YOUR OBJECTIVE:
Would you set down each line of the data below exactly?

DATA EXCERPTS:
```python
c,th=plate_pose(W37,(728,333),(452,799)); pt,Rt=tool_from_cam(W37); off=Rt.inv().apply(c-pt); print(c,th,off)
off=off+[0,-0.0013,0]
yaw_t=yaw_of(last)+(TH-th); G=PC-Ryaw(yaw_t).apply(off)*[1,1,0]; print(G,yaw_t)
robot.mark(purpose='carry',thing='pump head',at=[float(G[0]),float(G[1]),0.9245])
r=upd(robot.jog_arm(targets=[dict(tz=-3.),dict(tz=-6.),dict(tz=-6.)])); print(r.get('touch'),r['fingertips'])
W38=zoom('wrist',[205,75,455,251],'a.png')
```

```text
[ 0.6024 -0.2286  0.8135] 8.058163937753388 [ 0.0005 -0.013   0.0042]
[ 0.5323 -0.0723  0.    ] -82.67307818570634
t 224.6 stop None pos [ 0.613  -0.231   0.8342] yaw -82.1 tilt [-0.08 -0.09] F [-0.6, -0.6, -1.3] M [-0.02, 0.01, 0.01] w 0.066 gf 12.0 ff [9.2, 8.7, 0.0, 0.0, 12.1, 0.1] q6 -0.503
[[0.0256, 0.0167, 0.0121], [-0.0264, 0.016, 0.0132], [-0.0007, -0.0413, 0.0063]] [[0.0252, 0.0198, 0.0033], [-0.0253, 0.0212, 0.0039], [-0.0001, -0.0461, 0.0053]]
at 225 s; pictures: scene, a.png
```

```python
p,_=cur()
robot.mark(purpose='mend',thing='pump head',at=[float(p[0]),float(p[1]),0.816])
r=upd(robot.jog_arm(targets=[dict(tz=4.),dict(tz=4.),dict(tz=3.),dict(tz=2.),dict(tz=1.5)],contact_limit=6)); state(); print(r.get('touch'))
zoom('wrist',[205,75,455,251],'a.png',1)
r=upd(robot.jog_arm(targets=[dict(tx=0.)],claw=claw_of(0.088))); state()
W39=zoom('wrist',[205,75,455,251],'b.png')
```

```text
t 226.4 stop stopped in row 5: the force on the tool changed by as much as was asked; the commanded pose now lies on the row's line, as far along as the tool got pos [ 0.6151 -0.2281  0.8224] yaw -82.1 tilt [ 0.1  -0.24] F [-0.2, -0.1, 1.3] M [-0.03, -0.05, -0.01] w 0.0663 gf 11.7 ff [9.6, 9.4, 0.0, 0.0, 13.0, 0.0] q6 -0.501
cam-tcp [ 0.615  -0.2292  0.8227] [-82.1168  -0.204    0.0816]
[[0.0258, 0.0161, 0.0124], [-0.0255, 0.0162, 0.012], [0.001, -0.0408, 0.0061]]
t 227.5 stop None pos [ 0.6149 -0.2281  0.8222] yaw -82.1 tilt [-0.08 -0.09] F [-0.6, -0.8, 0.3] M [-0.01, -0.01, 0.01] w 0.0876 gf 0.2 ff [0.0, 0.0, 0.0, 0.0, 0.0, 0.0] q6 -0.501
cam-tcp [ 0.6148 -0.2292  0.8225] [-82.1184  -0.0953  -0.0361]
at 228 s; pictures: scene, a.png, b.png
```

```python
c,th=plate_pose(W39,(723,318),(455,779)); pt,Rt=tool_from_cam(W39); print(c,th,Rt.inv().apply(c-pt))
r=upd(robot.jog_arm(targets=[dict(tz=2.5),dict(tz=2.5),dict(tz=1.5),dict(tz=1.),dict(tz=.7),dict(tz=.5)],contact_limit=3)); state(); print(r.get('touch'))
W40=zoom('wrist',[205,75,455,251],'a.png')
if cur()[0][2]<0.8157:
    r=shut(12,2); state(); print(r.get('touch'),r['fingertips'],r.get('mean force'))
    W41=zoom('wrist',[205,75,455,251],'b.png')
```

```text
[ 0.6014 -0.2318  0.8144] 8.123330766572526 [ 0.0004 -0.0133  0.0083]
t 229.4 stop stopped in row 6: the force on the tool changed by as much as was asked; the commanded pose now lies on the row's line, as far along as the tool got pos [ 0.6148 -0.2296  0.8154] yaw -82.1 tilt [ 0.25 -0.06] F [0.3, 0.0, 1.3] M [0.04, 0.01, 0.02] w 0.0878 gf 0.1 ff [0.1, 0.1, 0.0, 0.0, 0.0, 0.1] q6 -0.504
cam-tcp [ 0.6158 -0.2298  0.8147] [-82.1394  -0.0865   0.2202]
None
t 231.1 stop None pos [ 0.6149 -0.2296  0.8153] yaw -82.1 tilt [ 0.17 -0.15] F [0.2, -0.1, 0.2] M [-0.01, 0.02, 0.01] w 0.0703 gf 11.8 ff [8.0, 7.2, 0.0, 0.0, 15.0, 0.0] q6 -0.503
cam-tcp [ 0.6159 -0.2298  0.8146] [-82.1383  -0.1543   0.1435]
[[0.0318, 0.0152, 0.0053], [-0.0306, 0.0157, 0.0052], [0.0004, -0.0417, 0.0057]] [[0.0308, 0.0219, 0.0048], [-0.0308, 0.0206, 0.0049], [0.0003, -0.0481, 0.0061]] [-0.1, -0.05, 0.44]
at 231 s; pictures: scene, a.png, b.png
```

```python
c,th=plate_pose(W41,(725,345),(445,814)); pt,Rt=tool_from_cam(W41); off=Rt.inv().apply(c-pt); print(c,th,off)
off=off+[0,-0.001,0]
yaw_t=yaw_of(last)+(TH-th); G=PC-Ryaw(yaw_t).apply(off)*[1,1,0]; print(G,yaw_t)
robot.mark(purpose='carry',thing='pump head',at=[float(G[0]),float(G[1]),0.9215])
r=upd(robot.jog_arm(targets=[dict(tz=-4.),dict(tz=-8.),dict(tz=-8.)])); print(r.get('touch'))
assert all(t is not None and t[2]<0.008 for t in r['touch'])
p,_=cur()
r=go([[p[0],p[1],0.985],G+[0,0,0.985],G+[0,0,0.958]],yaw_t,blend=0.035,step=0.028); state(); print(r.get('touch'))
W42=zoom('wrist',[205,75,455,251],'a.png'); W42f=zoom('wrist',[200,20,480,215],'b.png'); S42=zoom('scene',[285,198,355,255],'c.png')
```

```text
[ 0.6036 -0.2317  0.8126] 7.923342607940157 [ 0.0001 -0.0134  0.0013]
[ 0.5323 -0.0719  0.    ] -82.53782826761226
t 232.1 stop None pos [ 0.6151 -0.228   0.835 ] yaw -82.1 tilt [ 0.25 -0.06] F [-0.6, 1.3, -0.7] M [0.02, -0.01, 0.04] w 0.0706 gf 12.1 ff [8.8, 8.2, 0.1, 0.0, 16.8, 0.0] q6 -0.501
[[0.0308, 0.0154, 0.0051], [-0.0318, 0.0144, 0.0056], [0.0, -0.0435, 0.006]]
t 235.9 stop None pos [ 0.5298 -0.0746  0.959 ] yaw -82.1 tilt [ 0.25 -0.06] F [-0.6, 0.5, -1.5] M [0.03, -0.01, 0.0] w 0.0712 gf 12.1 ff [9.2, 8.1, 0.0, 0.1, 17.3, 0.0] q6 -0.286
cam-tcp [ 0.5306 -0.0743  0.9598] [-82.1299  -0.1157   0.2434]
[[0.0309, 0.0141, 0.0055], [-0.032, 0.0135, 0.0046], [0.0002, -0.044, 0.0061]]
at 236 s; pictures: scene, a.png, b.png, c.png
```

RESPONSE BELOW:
```python
c,th=plate_pose(W37,(728,333),(452,799)); pt,Rt=tool_from_cam(W37); off=Rt.inv().apply(c-pt); print(c,th,off)
off=off+[0,-0.0013,0]
yaw_t=yaw_of(last)+(TH-th); G=PC-Ryaw(yaw_t).apply(off)*[1,1,0]; print(G,yaw_t)
robot.mark(purpose='carry',thing='pump head',at=[float(G[0]),float(G[1]),0.9245])
r=upd(robot.jog_arm(targets=[dict(tz=-3.),dict(tz=-6.),dict(tz=-6.)])); print(r.get('touch'),r['fingertips'])
W38=zoom('wrist',[205,75,455,251],'a.png')
```

```text
[ 0.6024 -0.2286  0.8135] 8.058163937753388 [ 0.0005 -0.013   0.0042]
[ 0.5323 -0.0723  0.    ] -82.67307818570634
t 224.6 stop None pos [ 0.613  -0.231   0.8342] yaw -82.1 tilt [-0.08 -0.09] F [-0.6, -0.6, -1.3] M [-0.02, 0.01, 0.01] w 0.066 gf 12.0 ff [9.2, 8.7, 0.0, 0.0, 12.1, 0.1] q6 -0.503
[[0.0256, 0.0167, 0.0121], [-0.0264, 0.016, 0.0132], [-0.0007, -0.0413, 0.0063]] [[0.0252, 0.0198, 0.0033], [-0.0253, 0.0212, 0.0039], [-0.0001, -0.0461, 0.0053]]
at 225 s; pictures: scene, a.png
```

```python
p,_=cur()
robot.mark(purpose='mend',thing='pump head',at=[float(p[0]),float(p[1]),0.816])
r=upd(robot.jog_arm(targets=[dict(tz=4.),dict(tz=4.),dict(tz=3.),dict(tz=2.),dict(tz=1.5)],contact_limit=6)); state(); print(r.get('touch'))
zoom('wrist',[205,75,455,251],'a.png',1)
r=upd(robot.jog_arm(targets=[dict(tx=0.)],claw=claw_of(0.088))); state()
W39=zoom('wrist',[205,75,455,251],'b.png')
```

```text
t 226.4 stop stopped in row 5: the force on the tool changed by as much as was asked; the commanded pose now lies on the row's line, as far along as the tool got pos [ 0.6151 -0.2281  0.8224] yaw -82.1 tilt [ 0.1  -0.24] F [-0.2, -0.1, 1.3] M [-0.03, -0.05, -0.01] w 0.0663 gf 11.7 ff [9.6, 9.4, 0.0, 0.0, 13.0, 0.0] q6 -0.501
cam-tcp [ 0.615  -0.2292  0.8227] [-82.1168  -0.204    0.0816]
[[0.0258, 0.0161, 0.0124], [-0.0255, 0.0162, 0.012], [0.001, -0.0408, 0.0061]]
t 227.5 stop None pos [ 0.6149 -0.2281  0.8222] yaw -82.1 tilt [-0.08 -0.09] F [-0.6, -0.8, 0.3] M [-0.01, -0.01, 0.01] w 0.0876 gf 0.2 ff [0.0, 0.0, 0.0, 0.0, 0.0, 0.0] q6 -0.501
cam-tcp [ 0.6148 -0.2292  0.8225] [-82.1184  -0.0953  -0.0361]
at 228 s; pictures: scene, a.png, b.png
```

```python
c,th=plate_pose(W39,(723,318),(455,779)); pt,Rt=tool_from_cam(W39); print(c,th,Rt.inv().apply(c-pt))
r=upd(robot.jog_arm(targets=[dict(tz=2.5),dict(tz=2.5),dict(tz=1.5),dict(tz=1.),dict(tz=.7),dict(tz=.5)],contact_limit=3)); state(); print(r.get('touch'))
W40=zoom('wrist',[205,75,455,251],'a.png')
if cur()[0][2]<0.8157:
    r=shut(12,2); state(); print(r.get('touch'),r['fingertips'],r.get('mean force'))
    W41=zoom('wrist',[205,75,455,251],'b.png')
```

```text
[ 0.6014 -0.2318  0.8144] 8.123330766572526 [ 0.0004 -0.0133  0.0083]
t 229.4 stop stopped in row 6: the force on the tool changed by as much as was asked; the commanded pose now lies on the row's line, as far along as the tool got pos [ 0.6148 -0.2296  0.8154] yaw -82.1 tilt [ 0.25 -0.06] F [0.3, 0.0, 1.3] M [0.04, 0.01, 0.02] w 0.0878 gf 0.1 ff [0.1, 0.1, 0.0, 0.0, 0.0, 0.1] q6 -0.504
cam-tcp [ 0.6158 -0.2298  0.8147] [-82.1394  -0.0865   0.2202]
None
t 231.1 stop None pos [ 0.6149 -0.2296  0.8153] yaw -82.1 tilt [ 0.17 -0.15] F [0.2, -0.1, 0.2] M [-0.01, 0.02, 0.01] w 0.0703 gf 11.8 ff [8.0, 7.2, 0.0, 0.0, 15.0, 0.0] q6 -0.503
cam-tcp [ 0.6159 -0.2298  0.8146] [-82.1383  -0.1543   0.1435]
[[0.0318, 0.0152, 0.0053], [-0.0306, 0.0157, 0.0052], [0.0004, -0.0417, 0.0057]] [[0.0308, 0.0219, 0.0048], [-0.0308, 0.0206, 0.0049], [0.0003, -0.0481, 0.0061]] [-0.1, -0.05, 0.44]
at 231 s; pictures: scene, a.png, b.png
```

```python
c,th=plate_pose(W41,(725,345),(445,814)); pt,Rt=tool_from_cam(W41); off=Rt.inv().apply(c-pt); print(c,th,off)
off=off+[0,-0.001,0]
yaw_t=yaw_of(last)+(TH-th); G=PC-Ryaw(yaw_t).apply(off)*[1,1,0]; print(G,yaw_t)
robot.mark(purpose='carry',thing='pump head',at=[float(G[0]),float(G[1]),0.9215])
r=upd(robot.jog_arm(targets=[dict(tz=-4.),dict(tz=-8.),dict(tz=-8.)])); print(r.get('touch'))
assert all(t is not None and t[2]<0.008 for t in r['touch'])
p,_=cur()
r=go([[p[0],p[1],0.985],G+[0,0,0.985],G+[0,0,0.958]],yaw_t,blend=0.035,step=0.028); state(); print(r.get('touch'))
W42=zoom('wrist',[205,75,455,251],'a.png'); W42f=zoom('wrist',[200,20,480,215],'b.png'); S42=zoom('scene',[285,198,355,255],'c.png')
```

```text
[ 0.6036 -0.2317  0.8126] 7.923342607940157 [ 0.0001 -0.0134  0.0013]
[ 0.5323 -0.0719  0.    ] -82.53782826761226
t 232.1 stop None pos [ 0.6151 -0.228   0.835 ] yaw -82.1 tilt [ 0.25 -0.06] F [-0.6, 1.3, -0.7] M [0.02, -0.01, 0.04] w 0.0706 gf 12.1 ff [8.8, 8.2, 0.1, 0.0, 16.8, 0.0] q6 -0.501
[[0.0308, 0.0154, 0.0051], [-0.0318, 0.0144, 0.0056], [0.0, -0.0435, 0.006]]
t 235.9 stop None pos [ 0.5298 -0.0746  0.959 ] yaw -82.1 tilt [ 0.25 -0.06] F [-0.6, 0.5, -1.5] M [0.03, -0.01, 0.0] w 0.0712 gf 12.1 ff [9.2, 8.1, 0.0, 0.1, 17.3, 0.0] q6 -0.286
cam-tcp [ 0.5306 -0.0743  0.9598] [-82.1299  -0.1157   0.2434]
[[0.0309, 0.0141, 0.0055], [-0.032, 0.0135, 0.0046], [0.0002, -0.044, 0.0061]]
at 236 s; pictures: scene, a.png, b.png, c.png
```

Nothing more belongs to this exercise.